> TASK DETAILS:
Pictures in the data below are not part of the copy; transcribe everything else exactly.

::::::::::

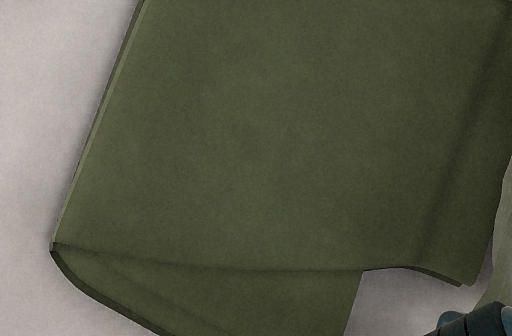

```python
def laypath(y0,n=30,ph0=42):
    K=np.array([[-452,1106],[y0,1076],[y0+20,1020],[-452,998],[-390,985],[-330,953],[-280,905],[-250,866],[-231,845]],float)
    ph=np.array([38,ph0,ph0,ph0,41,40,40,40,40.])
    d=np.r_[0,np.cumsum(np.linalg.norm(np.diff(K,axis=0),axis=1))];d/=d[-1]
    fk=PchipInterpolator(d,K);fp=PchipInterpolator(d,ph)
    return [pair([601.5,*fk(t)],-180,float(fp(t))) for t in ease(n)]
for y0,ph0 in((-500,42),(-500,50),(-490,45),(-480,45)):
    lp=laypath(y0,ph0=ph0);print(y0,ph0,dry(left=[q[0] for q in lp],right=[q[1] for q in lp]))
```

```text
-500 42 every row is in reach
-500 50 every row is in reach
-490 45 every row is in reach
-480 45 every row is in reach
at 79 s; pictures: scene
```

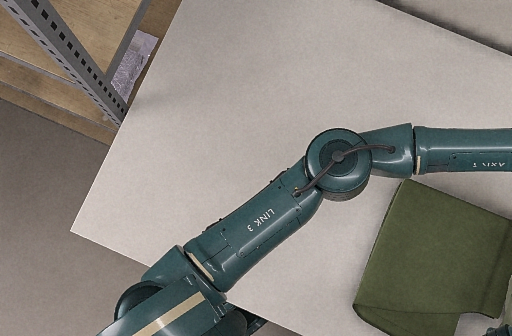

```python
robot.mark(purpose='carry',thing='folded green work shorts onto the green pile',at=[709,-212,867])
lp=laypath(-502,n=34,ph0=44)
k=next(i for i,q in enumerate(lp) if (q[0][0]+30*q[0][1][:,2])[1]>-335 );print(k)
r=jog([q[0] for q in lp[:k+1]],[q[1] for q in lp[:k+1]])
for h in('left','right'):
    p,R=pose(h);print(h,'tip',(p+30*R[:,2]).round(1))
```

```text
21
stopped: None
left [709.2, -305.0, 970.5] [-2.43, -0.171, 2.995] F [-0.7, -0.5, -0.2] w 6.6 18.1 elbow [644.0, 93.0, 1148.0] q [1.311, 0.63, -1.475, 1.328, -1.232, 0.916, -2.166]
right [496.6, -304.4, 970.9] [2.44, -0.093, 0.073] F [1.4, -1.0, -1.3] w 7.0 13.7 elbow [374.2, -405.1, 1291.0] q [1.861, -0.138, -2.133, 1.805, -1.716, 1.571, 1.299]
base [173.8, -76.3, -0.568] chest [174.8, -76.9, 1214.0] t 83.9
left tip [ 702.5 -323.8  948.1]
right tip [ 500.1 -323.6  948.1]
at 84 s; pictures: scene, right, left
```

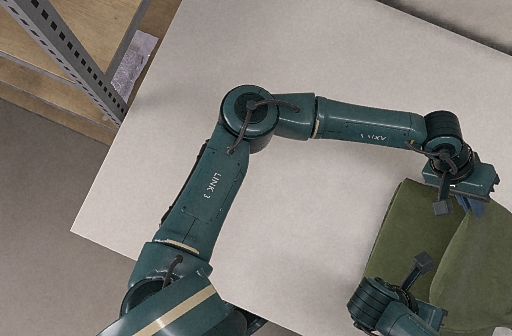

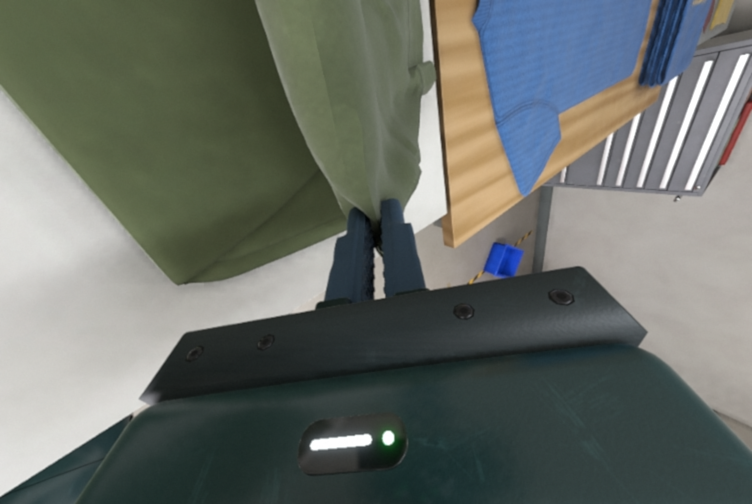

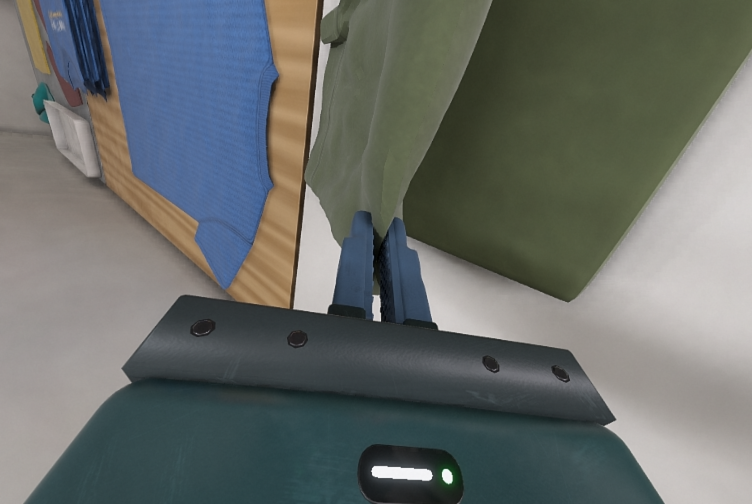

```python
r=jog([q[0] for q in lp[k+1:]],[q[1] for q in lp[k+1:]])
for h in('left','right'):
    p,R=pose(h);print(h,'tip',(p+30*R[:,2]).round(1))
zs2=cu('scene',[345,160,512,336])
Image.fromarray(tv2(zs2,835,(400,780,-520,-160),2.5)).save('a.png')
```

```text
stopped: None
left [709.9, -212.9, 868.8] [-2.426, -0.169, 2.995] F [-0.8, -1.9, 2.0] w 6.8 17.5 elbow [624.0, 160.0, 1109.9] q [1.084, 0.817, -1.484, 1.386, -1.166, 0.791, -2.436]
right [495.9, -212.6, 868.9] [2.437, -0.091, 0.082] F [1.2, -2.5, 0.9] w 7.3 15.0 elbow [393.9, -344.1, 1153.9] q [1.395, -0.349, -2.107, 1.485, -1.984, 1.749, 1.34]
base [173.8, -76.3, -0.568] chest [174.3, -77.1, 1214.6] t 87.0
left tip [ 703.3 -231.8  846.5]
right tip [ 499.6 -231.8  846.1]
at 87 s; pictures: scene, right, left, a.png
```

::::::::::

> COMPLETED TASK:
```python
def laypath(y0,n=30,ph0=42):
    K=np.array([[-452,1106],[y0,1076],[y0+20,1020],[-452,998],[-390,985],[-330,953],[-280,905],[-250,866],[-231,845]],float)
    ph=np.array([38,ph0,ph0,ph0,41,40,40,40,40.])
    d=np.r_[0,np.cumsum(np.linalg.norm(np.diff(K,axis=0),axis=1))];d/=d[-1]
    fk=PchipInterpolator(d,K);fp=PchipInterpolator(d,ph)
    return [pair([601.5,*fk(t)],-180,float(fp(t))) for t in ease(n)]
for y0,ph0 in((-500,42),(-500,50),(-490,45),(-480,45)):
    lp=laypath(y0,ph0=ph0);print(y0,ph0,dry(left=[q[0] for q in lp],right=[q[1] for q in lp]))
```

```text
-500 42 every row is in reach
-500 50 every row is in reach
-490 45 every row is in reach
-480 45 every row is in reach
at 79 s; pictures: scene
```


```python
robot.mark(purpose='carry',thing='folded green work shorts onto the green pile',at=[709,-212,867])
lp=laypath(-502,n=34,ph0=44)
k=next(i for i,q in enumerate(lp) if (q[0][0]+30*q[0][1][:,2])[1]>-335 );print(k)
r=jog([q[0] for q in lp[:k+1]],[q[1] for q in lp[:k+1]])
for h in('left','right'):
    p,R=pose(h);print(h,'tip',(p+30*R[:,2]).round(1))
```

```text
21
stopped: None
left [709.2, -305.0, 970.5] [-2.43, -0.171, 2.995] F [-0.7, -0.5, -0.2] w 6.6 18.1 elbow [644.0, 93.0, 1148.0] q [1.311, 0.63, -1.475, 1.328, -1.232, 0.916, -2.166]
right [496.6, -304.4, 970.9] [2.44, -0.093, 0.073] F [1.4, -1.0, -1.3] w 7.0 13.7 elbow [374.2, -405.1, 1291.0] q [1.861, -0.138, -2.133, 1.805, -1.716, 1.571, 1.299]
base [173.8, -76.3, -0.568] chest [174.8, -76.9, 1214.0] t 83.9
left tip [ 702.5 -323.8  948.1]
right tip [ 500.1 -323.6  948.1]
at 84 s; pictures: scene, right, left
```




```python
r=jog([q[0] for q in lp[k+1:]],[q[1] for q in lp[k+1:]])
for h in('left','right'):
    p,R=pose(h);print(h,'tip',(p+30*R[:,2]).round(1))
zs2=cu('scene',[345,160,512,336])
Image.fromarray(tv2(zs2,835,(400,780,-520,-160),2.5)).save('a.png')
```

```text
stopped: None
left [709.9, -212.9, 868.8] [-2.426, -0.169, 2.995] F [-0.8, -1.9, 2.0] w 6.8 17.5 elbow [624.0, 160.0, 1109.9] q [1.084, 0.817, -1.484, 1.386, -1.166, 0.791, -2.436]
right [495.9, -212.6, 868.9] [2.437, -0.091, 0.082] F [1.2, -2.5, 0.9] w 7.3 15.0 elbow [393.9, -344.1, 1153.9] q [1.395, -0.349, -2.107, 1.485, -1.984, 1.749, 1.34]
base [173.8, -76.3, -0.568] chest [174.3, -77.1, 1214.6] t 87.0
left tip [ 703.3 -231.8  846.5]
right tip [ 499.6 -231.8  846.1]
at 87 s; pictures: scene, right, left, a.png
```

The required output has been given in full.